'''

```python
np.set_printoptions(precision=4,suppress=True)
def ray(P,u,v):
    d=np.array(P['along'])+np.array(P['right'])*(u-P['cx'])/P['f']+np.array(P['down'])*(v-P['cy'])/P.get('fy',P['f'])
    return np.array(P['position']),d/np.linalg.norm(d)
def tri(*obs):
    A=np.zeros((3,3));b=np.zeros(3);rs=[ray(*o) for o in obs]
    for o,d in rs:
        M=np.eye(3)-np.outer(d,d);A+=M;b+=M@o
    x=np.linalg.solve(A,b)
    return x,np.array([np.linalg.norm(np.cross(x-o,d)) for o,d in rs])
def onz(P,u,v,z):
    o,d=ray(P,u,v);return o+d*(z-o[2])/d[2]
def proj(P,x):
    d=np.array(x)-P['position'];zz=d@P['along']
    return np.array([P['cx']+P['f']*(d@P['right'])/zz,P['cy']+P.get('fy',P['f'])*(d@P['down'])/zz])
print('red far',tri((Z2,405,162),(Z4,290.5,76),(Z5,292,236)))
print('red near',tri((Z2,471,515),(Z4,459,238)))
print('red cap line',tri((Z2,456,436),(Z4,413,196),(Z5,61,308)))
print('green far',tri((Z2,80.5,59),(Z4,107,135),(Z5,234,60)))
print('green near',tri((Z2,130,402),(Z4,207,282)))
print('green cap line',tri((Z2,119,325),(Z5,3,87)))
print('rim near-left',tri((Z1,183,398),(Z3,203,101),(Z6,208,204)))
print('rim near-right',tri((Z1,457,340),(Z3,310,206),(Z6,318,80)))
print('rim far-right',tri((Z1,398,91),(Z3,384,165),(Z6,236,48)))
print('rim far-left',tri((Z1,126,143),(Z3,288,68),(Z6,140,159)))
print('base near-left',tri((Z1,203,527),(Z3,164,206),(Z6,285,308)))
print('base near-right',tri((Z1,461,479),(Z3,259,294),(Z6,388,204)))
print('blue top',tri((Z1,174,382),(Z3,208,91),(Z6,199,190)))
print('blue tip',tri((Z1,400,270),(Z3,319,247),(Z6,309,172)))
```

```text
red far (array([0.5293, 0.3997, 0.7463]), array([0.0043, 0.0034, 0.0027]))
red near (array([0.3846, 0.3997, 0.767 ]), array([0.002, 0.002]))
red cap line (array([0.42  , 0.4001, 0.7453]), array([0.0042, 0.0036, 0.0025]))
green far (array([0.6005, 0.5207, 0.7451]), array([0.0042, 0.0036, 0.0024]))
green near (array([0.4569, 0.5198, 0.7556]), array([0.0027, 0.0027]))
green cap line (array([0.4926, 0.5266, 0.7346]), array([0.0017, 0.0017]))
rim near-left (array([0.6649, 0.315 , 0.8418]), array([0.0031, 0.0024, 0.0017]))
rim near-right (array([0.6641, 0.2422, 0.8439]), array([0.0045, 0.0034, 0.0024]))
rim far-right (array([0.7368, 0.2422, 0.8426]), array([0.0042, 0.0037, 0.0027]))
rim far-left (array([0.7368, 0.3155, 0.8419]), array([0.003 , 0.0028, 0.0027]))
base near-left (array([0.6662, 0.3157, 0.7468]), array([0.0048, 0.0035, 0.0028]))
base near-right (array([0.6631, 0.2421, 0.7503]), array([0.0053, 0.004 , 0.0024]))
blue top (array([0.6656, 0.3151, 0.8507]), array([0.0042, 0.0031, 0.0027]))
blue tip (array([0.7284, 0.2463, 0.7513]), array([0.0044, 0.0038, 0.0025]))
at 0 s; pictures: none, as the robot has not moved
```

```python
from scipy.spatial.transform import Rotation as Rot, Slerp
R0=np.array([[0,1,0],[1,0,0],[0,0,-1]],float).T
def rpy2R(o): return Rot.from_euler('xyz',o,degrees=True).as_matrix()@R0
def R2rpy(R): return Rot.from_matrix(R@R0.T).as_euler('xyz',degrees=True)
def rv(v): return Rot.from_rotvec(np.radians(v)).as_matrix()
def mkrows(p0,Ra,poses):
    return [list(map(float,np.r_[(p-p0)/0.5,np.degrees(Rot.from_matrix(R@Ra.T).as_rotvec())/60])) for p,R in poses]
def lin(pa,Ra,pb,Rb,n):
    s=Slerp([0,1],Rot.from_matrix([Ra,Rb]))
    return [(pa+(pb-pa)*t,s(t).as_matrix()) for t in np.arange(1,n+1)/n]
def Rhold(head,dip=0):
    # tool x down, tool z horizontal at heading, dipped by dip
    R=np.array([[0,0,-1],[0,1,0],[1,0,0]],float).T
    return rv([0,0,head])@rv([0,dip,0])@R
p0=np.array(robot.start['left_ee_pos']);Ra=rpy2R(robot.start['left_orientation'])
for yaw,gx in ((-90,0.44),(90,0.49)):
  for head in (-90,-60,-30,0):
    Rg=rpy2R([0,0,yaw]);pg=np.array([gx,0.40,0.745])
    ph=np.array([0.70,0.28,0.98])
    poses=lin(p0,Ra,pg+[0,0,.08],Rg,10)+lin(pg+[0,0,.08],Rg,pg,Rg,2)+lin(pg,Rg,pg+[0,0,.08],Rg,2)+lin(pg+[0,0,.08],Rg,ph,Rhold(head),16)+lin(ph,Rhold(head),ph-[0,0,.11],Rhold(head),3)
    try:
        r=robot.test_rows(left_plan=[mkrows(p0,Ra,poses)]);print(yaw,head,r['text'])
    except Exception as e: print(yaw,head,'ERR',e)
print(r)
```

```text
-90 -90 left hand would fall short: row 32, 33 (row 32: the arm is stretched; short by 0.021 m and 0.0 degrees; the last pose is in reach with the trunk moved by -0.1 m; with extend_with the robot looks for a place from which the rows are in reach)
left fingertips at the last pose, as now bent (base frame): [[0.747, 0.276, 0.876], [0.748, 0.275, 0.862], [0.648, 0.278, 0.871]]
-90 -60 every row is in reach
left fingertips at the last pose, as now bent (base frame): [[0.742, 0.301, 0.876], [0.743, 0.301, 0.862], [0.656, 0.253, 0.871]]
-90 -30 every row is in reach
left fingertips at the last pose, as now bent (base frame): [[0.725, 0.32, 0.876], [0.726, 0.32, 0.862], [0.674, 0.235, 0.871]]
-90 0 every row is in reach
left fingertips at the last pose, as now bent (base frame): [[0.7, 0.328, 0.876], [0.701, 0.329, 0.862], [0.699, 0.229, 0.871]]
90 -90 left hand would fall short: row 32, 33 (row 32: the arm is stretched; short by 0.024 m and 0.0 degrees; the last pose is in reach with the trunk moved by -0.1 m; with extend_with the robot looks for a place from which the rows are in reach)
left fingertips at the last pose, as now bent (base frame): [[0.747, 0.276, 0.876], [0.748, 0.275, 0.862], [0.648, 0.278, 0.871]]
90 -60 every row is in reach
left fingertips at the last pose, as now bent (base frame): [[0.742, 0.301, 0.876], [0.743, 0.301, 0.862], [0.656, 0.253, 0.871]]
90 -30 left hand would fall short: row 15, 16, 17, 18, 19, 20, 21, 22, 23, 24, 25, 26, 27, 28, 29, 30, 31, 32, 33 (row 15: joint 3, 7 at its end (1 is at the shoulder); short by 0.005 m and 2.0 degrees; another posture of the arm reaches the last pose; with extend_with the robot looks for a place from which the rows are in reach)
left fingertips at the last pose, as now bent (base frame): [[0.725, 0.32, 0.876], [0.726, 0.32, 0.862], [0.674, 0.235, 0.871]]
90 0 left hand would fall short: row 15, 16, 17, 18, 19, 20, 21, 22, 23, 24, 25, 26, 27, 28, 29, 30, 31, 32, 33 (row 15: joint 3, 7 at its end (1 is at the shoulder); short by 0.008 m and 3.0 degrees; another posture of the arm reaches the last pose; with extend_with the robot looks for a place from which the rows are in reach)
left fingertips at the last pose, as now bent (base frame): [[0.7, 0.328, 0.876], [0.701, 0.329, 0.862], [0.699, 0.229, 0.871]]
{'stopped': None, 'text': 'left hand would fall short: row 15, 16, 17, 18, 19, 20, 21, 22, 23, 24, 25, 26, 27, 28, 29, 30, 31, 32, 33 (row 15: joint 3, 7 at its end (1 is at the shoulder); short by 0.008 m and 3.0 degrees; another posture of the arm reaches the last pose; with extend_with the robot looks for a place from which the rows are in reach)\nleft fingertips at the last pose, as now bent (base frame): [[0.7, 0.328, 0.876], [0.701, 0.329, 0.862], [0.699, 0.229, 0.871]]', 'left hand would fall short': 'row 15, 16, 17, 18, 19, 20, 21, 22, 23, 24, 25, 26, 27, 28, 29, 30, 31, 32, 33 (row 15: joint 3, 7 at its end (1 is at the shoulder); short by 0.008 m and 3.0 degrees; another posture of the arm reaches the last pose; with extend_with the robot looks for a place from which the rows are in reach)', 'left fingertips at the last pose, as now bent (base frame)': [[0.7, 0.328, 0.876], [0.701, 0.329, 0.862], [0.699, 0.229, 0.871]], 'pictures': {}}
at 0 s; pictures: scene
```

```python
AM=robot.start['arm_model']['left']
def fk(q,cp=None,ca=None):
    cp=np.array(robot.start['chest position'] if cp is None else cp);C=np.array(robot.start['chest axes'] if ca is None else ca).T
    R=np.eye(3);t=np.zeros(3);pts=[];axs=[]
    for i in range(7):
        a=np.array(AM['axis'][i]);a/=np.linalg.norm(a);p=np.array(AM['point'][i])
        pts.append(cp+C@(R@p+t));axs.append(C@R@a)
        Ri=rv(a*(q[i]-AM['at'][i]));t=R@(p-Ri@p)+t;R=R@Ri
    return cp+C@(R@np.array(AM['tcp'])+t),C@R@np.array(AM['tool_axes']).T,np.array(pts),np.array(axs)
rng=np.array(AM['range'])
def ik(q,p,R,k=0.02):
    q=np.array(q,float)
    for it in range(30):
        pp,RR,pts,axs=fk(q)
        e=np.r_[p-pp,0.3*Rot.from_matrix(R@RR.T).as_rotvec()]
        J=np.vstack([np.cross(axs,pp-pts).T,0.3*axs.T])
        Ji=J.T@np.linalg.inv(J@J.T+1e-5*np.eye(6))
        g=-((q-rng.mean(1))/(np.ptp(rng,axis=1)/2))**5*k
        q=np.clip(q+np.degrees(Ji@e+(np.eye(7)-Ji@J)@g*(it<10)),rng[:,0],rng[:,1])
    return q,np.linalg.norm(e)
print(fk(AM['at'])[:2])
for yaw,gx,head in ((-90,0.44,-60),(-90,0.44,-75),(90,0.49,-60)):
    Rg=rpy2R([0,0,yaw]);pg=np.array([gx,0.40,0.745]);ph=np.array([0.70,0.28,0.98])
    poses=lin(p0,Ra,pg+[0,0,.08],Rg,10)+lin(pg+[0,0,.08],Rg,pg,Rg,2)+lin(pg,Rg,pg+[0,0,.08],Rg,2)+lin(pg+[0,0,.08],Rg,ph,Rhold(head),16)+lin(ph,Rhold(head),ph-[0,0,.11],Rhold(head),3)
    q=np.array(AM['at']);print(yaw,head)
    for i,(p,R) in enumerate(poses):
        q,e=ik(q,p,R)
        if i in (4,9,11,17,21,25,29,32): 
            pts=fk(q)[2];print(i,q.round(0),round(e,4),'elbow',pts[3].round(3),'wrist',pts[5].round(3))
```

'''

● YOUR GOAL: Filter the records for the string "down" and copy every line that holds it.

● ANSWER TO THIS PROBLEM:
    d=np.array(P['along'])+np.array(P['right'])*(u-P['cx'])/P['f']+np.array(P['down'])*(v-P['cy'])/P.get('fy',P['f'])
    return np.array([P['cx']+P['f']*(d@P['right'])/zz,P['cy']+P.get('fy',P['f'])*(d@P['down'])/zz])
    # tool x down, tool z horizontal at heading, dipped by dip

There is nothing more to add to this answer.